Setelah mengatakannya, nyonya Clay keluar dengan rasa puas karena berhasil membuat Natha setuju untuk makan siang bersama Clara. Tetapi bukan berarti ia sudah lepas tangan. Ia masih memiliki tujuan lain. Setelah memastikan Natha makan siang bersama Clara, ia akan mengurus hal yang lainnya yang selama ini sudah ia tunda-tunda.
"Halo Clara sayang, nanti makan siang di restoran A. Natha akan menunggumu disana."

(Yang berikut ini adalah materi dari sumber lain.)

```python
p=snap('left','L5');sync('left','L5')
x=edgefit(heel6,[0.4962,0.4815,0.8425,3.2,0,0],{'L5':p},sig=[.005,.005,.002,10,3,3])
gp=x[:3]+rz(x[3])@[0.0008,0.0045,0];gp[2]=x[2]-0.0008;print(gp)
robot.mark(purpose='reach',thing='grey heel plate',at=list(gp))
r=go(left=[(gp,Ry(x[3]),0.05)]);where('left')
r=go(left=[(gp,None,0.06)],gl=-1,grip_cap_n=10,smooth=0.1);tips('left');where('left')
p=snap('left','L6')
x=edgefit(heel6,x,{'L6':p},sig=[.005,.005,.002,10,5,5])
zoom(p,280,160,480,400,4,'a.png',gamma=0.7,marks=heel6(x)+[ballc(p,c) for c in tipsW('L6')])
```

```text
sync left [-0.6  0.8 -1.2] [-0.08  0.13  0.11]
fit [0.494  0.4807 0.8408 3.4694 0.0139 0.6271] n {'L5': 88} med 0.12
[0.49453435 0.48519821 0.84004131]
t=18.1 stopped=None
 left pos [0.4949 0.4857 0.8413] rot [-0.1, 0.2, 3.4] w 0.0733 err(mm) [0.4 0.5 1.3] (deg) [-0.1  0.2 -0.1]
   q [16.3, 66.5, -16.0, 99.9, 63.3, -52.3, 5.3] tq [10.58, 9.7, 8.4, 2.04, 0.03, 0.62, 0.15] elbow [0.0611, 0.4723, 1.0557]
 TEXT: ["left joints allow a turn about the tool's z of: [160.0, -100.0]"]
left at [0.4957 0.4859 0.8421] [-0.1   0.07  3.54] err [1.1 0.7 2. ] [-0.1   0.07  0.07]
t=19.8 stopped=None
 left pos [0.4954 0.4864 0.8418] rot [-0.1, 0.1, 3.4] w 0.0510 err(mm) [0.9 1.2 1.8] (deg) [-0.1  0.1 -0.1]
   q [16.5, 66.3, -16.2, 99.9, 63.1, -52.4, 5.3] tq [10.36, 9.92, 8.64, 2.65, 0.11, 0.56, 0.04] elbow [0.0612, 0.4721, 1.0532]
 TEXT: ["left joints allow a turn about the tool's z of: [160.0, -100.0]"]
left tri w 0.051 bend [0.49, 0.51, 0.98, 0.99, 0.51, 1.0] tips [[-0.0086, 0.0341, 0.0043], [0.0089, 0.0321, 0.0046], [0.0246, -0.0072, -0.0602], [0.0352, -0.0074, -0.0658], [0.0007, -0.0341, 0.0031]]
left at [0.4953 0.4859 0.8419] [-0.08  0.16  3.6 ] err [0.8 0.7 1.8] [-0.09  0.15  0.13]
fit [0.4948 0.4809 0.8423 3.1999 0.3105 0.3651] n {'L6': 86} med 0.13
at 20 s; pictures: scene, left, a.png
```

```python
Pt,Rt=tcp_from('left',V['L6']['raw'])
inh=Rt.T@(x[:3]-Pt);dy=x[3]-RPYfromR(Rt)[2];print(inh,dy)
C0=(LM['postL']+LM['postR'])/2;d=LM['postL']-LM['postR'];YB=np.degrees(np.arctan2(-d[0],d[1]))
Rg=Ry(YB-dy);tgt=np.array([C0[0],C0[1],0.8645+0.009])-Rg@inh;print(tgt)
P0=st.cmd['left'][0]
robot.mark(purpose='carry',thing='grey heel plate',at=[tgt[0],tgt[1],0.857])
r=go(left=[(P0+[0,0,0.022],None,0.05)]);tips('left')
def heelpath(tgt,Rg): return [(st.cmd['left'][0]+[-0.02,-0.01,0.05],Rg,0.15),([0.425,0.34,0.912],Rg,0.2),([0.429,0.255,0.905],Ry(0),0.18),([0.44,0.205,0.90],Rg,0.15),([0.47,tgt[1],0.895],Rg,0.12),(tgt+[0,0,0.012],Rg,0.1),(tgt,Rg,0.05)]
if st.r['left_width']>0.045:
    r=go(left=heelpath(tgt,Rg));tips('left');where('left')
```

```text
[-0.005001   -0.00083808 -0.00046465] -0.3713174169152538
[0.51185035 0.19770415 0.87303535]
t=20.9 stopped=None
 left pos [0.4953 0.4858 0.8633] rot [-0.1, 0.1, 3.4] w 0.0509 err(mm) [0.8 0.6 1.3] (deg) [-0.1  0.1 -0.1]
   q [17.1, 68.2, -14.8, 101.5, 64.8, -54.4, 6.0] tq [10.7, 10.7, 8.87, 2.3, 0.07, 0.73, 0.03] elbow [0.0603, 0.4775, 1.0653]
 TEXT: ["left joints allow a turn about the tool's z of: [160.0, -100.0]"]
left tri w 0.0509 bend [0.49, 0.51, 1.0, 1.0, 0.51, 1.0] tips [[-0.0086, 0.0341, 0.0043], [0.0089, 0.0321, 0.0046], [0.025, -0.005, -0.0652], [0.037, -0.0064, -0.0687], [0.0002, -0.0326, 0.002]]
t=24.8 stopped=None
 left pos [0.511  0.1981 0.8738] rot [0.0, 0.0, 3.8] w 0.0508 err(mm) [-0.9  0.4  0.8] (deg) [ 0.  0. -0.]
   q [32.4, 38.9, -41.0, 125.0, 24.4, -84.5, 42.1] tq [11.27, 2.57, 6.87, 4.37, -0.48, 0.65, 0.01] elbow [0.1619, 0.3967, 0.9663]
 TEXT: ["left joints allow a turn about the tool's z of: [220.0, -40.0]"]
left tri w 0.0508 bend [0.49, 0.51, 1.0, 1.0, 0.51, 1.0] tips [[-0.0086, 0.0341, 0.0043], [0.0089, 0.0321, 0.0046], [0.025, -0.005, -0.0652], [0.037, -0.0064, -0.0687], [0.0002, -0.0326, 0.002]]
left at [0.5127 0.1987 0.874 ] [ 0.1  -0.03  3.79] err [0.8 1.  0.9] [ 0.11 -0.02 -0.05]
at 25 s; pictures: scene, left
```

Nyonya Clay menutup sambungannya ketika mendengar suara Clara yang begitu gembira karena Natha mau makan siang dengannya. Clara hanya tidak tahu saja jika Natha mau tidak mau harus makan siang dengannya karena saat ini ia berada di bawah ancaman seorang nyonya Clay.
.
.
Tring ...
^^^^^^Clara^^^^^^
^^^Tante, aku sudah bersama Natha dan terima kasih karena sudah membuatkan janji makan siang untuk kami.^^^
Nyonya Clay menyeringai puas begitu membaca pesan dari Clara. Ia yang berada di dalam ruangan suaminya pun berpamitan untuk pergi ke tempat yang ingin ia tuju. Padahal ia dan suaminya itu akan makan siang bersama, tetapi membaca pesan dari Clara sudah membuat nyonya Clay kenyang dan ia semakin bersemangat.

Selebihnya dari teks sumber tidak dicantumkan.